The “u” before the hex code indicates it’s a unicode value, if I’m understanding python correctly. Is there any reason for this?

The json files are just plain 7 bit ASCII. Any Unicode strings you are seeing are a result of whatever reading/parsing done on the python side. Maybe you are opening the file with a Unicode encoding, maybe you are using json parser that always gives you Unicode strings. Note that in your example hexid is the only field that has string data.

I would switch to python 3 as a starting point.

I thought they should just be 7 bit ASCII, so I was surprised to see unicode. Good point about that being the only string field. I’ll look into using python 3. So far, I’ve just used the Mac built-in python which on my machine is 2.7.10.
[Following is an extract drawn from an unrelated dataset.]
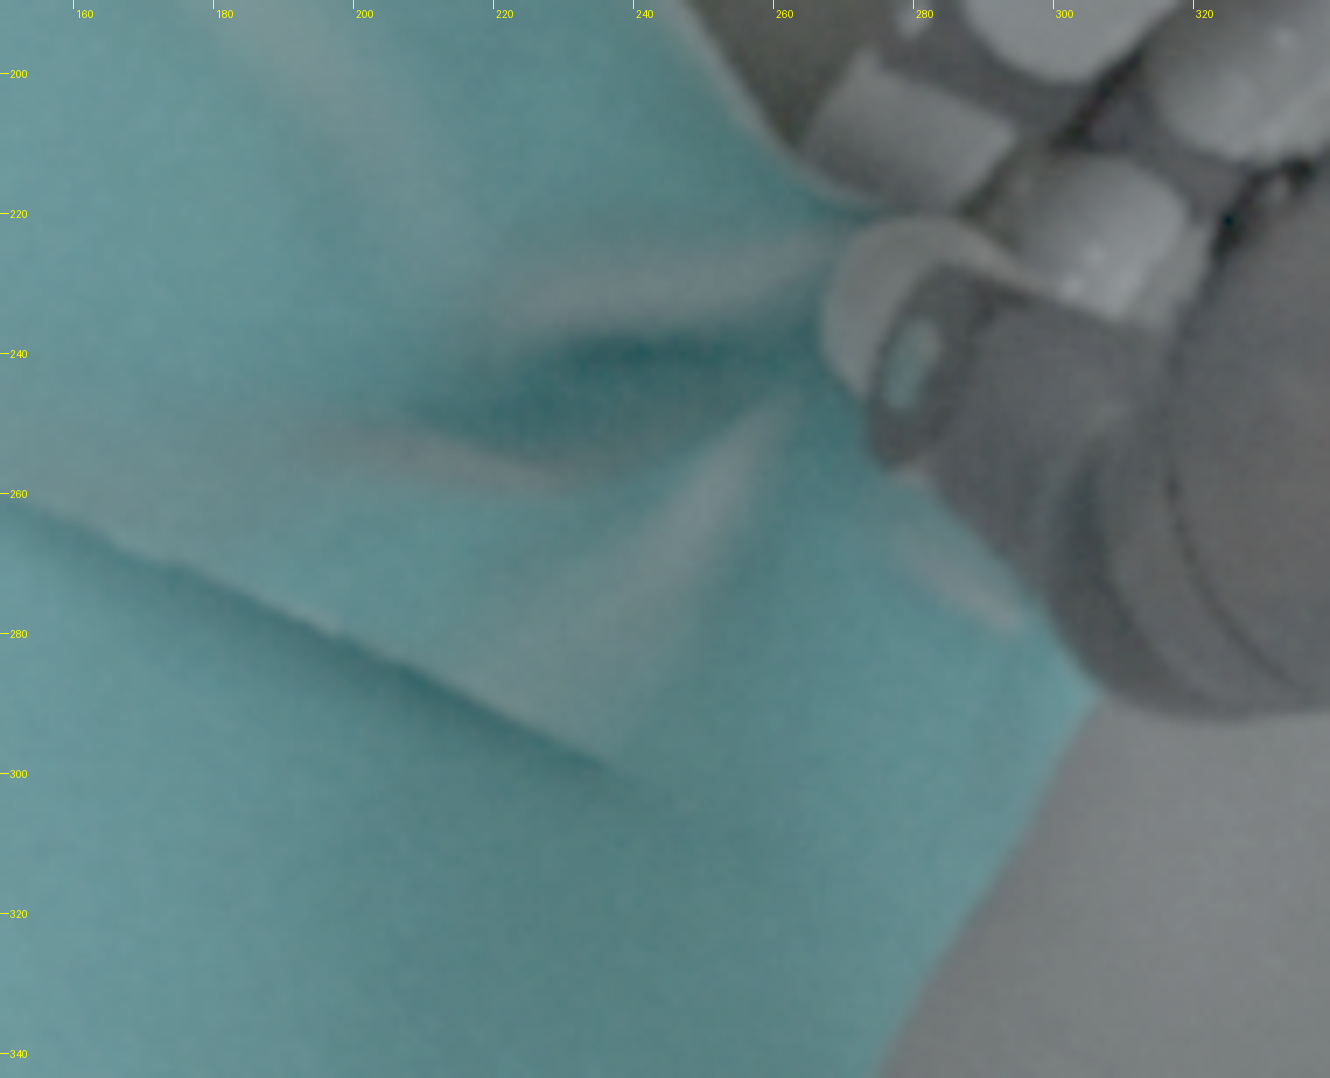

Well, that was more work than expected. For anyone else following who wants to go down this same path, if you get a warning after installing Python 3 on OSX and are having trouble installing a more recent version of Active TCL, apparently, the IDLE installer will not recognize the most recent Active TCL. Instead, it looks for the most recent 8.5 version. To fix the error, when you download the latest Active TCL, do not accept the 8.6 version that the website tries to get you to install. Instead, look for the links to previous versions, and install the most recent 8.5 version.

There were a few syntax changes, but performance is unbelievably slower on python 3, even after changes print statements to sys.stdout.write – using IDLE, that is. Using python3 at command line, though, gets the performance back.